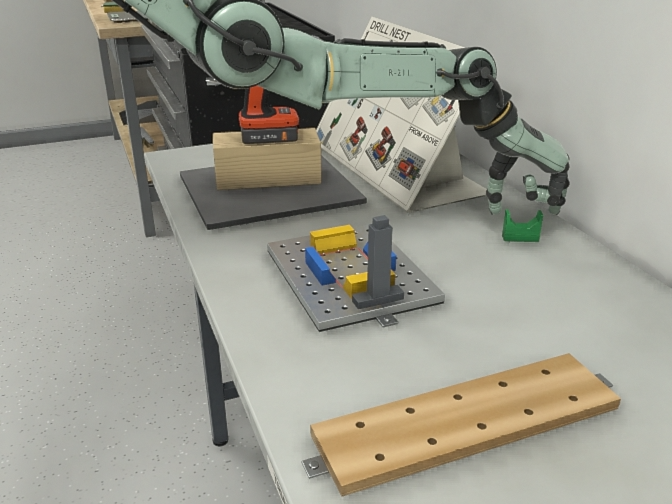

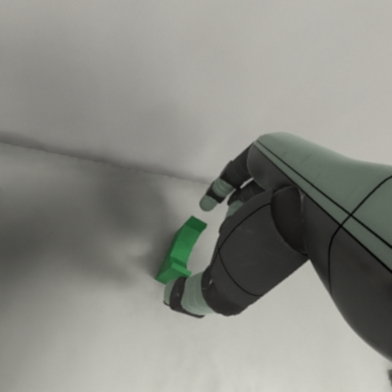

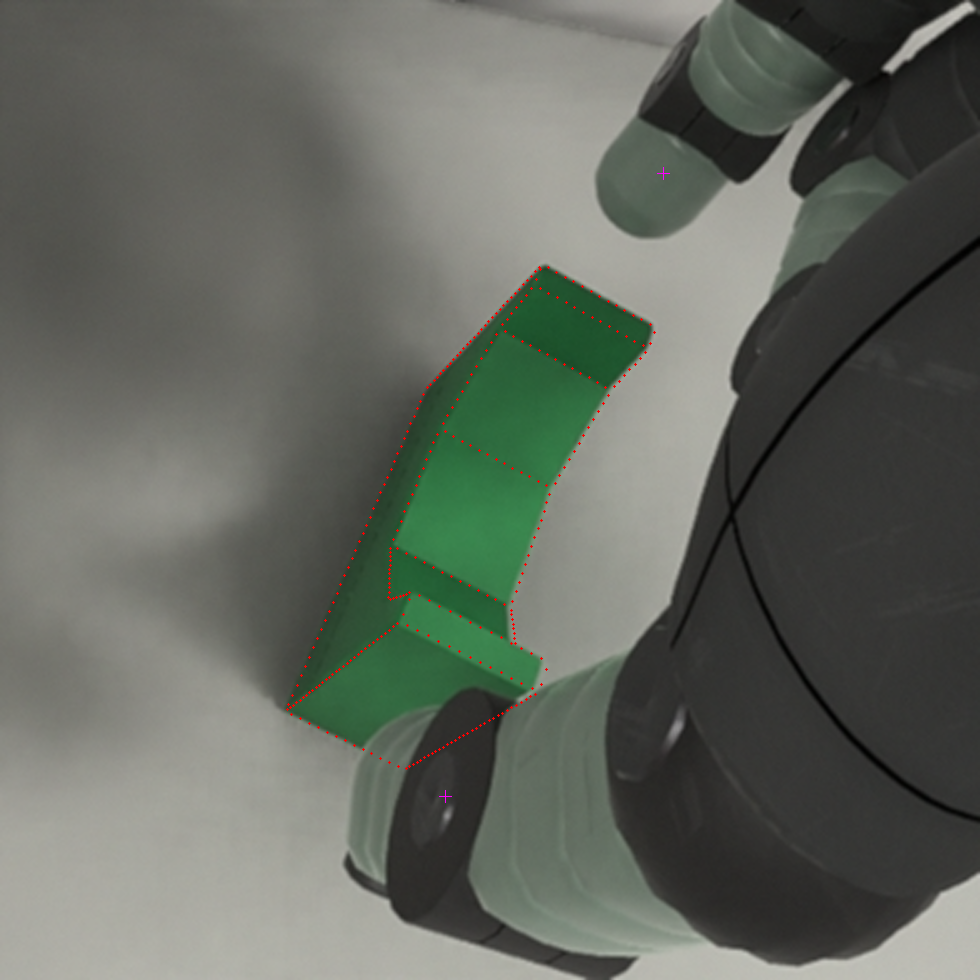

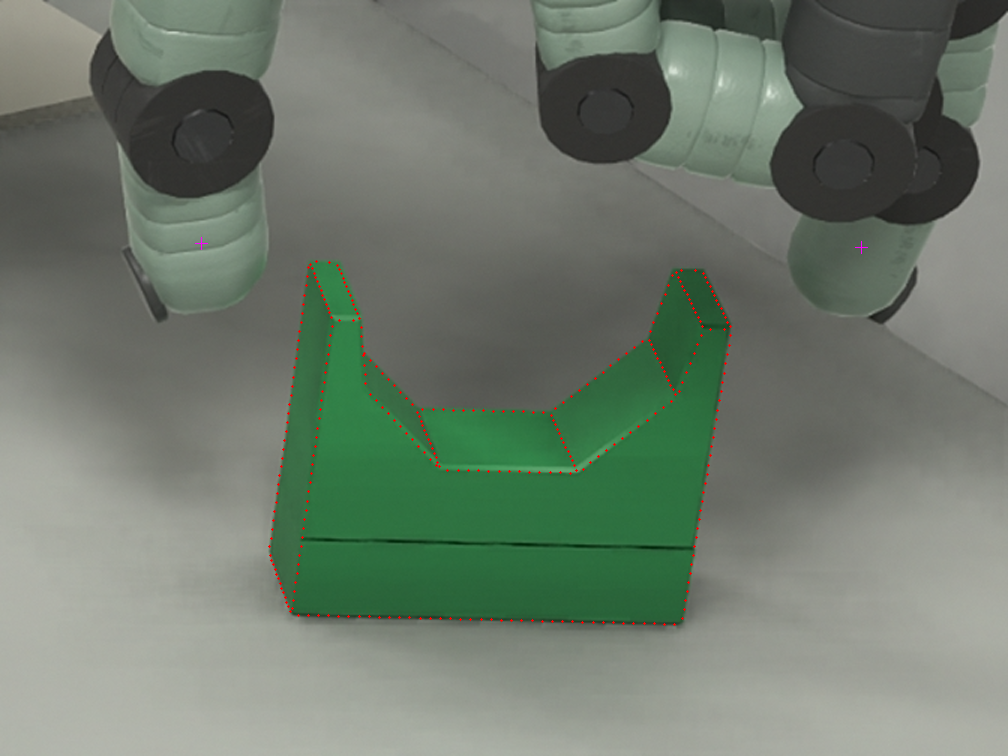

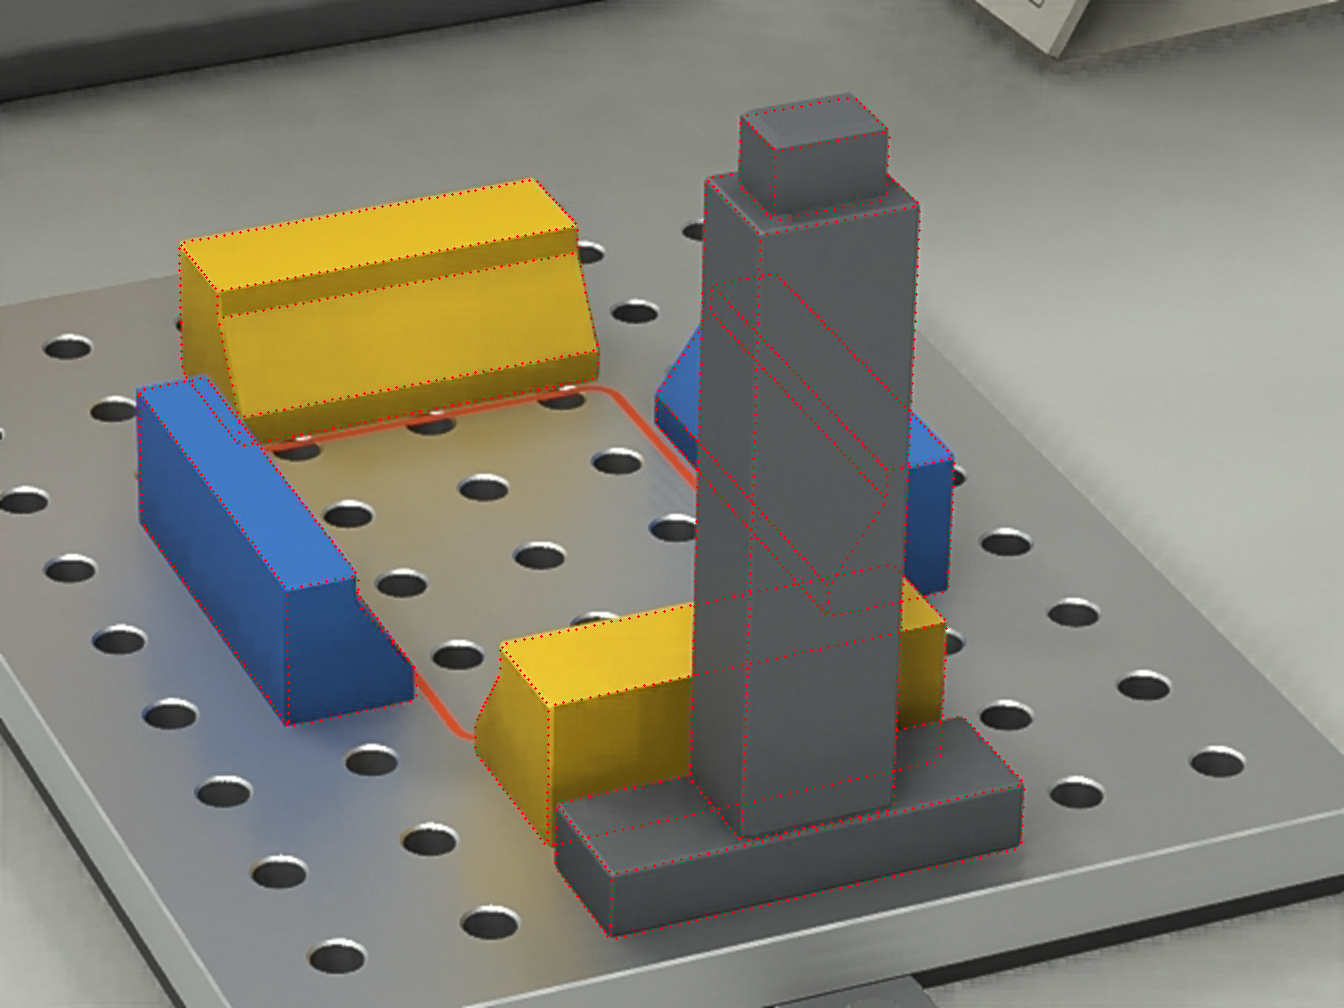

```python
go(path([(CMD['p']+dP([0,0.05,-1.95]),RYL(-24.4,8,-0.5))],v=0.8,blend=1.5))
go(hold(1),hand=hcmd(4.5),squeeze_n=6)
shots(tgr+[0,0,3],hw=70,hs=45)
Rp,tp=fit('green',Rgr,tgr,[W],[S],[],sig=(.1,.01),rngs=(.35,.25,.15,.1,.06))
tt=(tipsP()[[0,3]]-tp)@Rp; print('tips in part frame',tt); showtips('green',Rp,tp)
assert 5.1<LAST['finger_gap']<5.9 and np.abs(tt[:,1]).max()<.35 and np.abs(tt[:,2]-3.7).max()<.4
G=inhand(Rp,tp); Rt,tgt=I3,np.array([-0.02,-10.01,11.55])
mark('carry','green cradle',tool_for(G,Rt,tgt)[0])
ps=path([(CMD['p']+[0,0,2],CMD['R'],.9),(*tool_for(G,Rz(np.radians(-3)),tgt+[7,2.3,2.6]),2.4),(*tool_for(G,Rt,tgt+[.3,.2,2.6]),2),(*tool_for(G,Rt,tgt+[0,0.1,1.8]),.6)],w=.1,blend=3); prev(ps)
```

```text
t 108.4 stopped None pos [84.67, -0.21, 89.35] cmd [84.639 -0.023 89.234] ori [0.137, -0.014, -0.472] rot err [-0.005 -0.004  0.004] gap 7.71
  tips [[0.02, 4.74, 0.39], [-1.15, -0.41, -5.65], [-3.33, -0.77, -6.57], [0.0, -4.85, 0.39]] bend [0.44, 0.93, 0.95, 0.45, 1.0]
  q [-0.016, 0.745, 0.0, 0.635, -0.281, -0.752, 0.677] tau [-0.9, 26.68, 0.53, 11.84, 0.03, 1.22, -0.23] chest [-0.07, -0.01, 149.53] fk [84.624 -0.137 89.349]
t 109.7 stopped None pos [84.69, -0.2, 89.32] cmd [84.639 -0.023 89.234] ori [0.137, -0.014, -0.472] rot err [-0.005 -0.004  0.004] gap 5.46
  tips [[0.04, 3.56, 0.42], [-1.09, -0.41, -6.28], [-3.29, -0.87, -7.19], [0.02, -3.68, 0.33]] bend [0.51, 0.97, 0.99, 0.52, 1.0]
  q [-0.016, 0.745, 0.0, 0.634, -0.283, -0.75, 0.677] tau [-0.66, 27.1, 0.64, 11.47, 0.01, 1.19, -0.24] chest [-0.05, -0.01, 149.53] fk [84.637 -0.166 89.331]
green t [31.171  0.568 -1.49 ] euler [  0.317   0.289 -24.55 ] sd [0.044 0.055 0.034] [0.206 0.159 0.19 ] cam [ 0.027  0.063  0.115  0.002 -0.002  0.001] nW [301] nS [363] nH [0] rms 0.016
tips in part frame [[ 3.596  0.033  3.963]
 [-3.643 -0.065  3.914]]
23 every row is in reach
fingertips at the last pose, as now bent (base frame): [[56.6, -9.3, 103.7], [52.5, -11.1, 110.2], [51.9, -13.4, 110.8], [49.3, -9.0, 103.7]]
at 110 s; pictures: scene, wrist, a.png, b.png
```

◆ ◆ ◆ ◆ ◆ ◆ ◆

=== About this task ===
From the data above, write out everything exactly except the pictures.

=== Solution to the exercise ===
```python
go(path([(CMD['p']+dP([0,0.05,-1.95]),RYL(-24.4,8,-0.5))],v=0.8,blend=1.5))
go(hold(1),hand=hcmd(4.5),squeeze_n=6)
shots(tgr+[0,0,3],hw=70,hs=45)
Rp,tp=fit('green',Rgr,tgr,[W],[S],[],sig=(.1,.01),rngs=(.35,.25,.15,.1,.06))
tt=(tipsP()[[0,3]]-tp)@Rp; print('tips in part frame',tt); showtips('green',Rp,tp)
assert 5.1<LAST['finger_gap']<5.9 and np.abs(tt[:,1]).max()<.35 and np.abs(tt[:,2]-3.7).max()<.4
G=inhand(Rp,tp); Rt,tgt=I3,np.array([-0.02,-10.01,11.55])
mark('carry','green cradle',tool_for(G,Rt,tgt)[0])
ps=path([(CMD['p']+[0,0,2],CMD['R'],.9),(*tool_for(G,Rz(np.radians(-3)),tgt+[7,2.3,2.6]),2.4),(*tool_for(G,Rt,tgt+[.3,.2,2.6]),2),(*tool_for(G,Rt,tgt+[0,0.1,1.8]),.6)],w=.1,blend=3); prev(ps)
```

```text
t 108.4 stopped None pos [84.67, -0.21, 89.35] cmd [84.639 -0.023 89.234] ori [0.137, -0.014, -0.472] rot err [-0.005 -0.004  0.004] gap 7.71
  tips [[0.02, 4.74, 0.39], [-1.15, -0.41, -5.65], [-3.33, -0.77, -6.57], [0.0, -4.85, 0.39]] bend [0.44, 0.93, 0.95, 0.45, 1.0]
  q [-0.016, 0.745, 0.0, 0.635, -0.281, -0.752, 0.677] tau [-0.9, 26.68, 0.53, 11.84, 0.03, 1.22, -0.23] chest [-0.07, -0.01, 149.53] fk [84.624 -0.137 89.349]
t 109.7 stopped None pos [84.69, -0.2, 89.32] cmd [84.639 -0.023 89.234] ori [0.137, -0.014, -0.472] rot err [-0.005 -0.004  0.004] gap 5.46
  tips [[0.04, 3.56, 0.42], [-1.09, -0.41, -6.28], [-3.29, -0.87, -7.19], [0.02, -3.68, 0.33]] bend [0.51, 0.97, 0.99, 0.52, 1.0]
  q [-0.016, 0.745, 0.0, 0.634, -0.283, -0.75, 0.677] tau [-0.66, 27.1, 0.64, 11.47, 0.01, 1.19, -0.24] chest [-0.05, -0.01, 149.53] fk [84.637 -0.166 89.331]
green t [31.171  0.568 -1.49 ] euler [  0.317   0.289 -24.55 ] sd [0.044 0.055 0.034] [0.206 0.159 0.19 ] cam [ 0.027  0.063  0.115  0.002 -0.002  0.001] nW [301] nS [363] nH [0] rms 0.016
tips in part frame [[ 3.596  0.033  3.963]
 [-3.643 -0.065  3.914]]
23 every row is in reach
fingertips at the last pose, as now bent (base frame): [[56.6, -9.3, 103.7], [52.5, -11.1, 110.2], [51.9, -13.4, 110.8], [49.3, -9.0, 103.7]]
at 110 s; pictures: scene, wrist, a.png, b.png
```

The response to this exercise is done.